伊勢神宮の20年に一度の遷宮の際には、この林からヒノキの柱が切り出されるそうです。国有林になる前は皇室の御料林、その前は尾張藩の保護の下で守られたからこそ、今、樹齢300年のヒノキに出会えるんですねえ。ちなみに尾張藩はここを留山(とめやま)といって人が入って木を切ってはならない林とし、「枝一本腕ひとつ、幹一本首ひとつ」という厳しい刑罰をもって管理したそうです。

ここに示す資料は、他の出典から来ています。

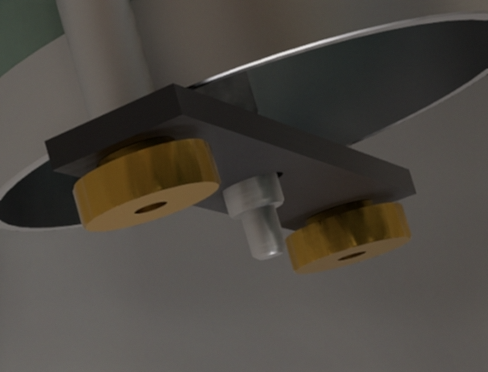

そしてここでの楽しみの中に「赤沢森林鉄道」があります。林内の一部、往復2.2kmを25分かけて、時速7kmで走るこの鉄道、レールの幅は76.2cmと狭いものです。客車は実際の材木運搬台車の上に客席をつけたものだそうで、カタコトと揺られながら涼しい風を受け、川のせせらぎを聞いていると、どんどんテンションがあがっていきます。気分は『世界の車窓から』。♪タラッターター、ターララ、ターラー…。あ、失礼。そうそう、切符は木製で~す。現役の機関車は新しいものですが、記念館には過去の機関車などが保存されていますよ。

赤沢自然休養林は冬期は閉鎖されます。オープンは4月下旬から11月上旬となります。早くも色づき始めた木もありましたよ。夏はさわやかに、秋は見事な紅葉が楽しみな場所です。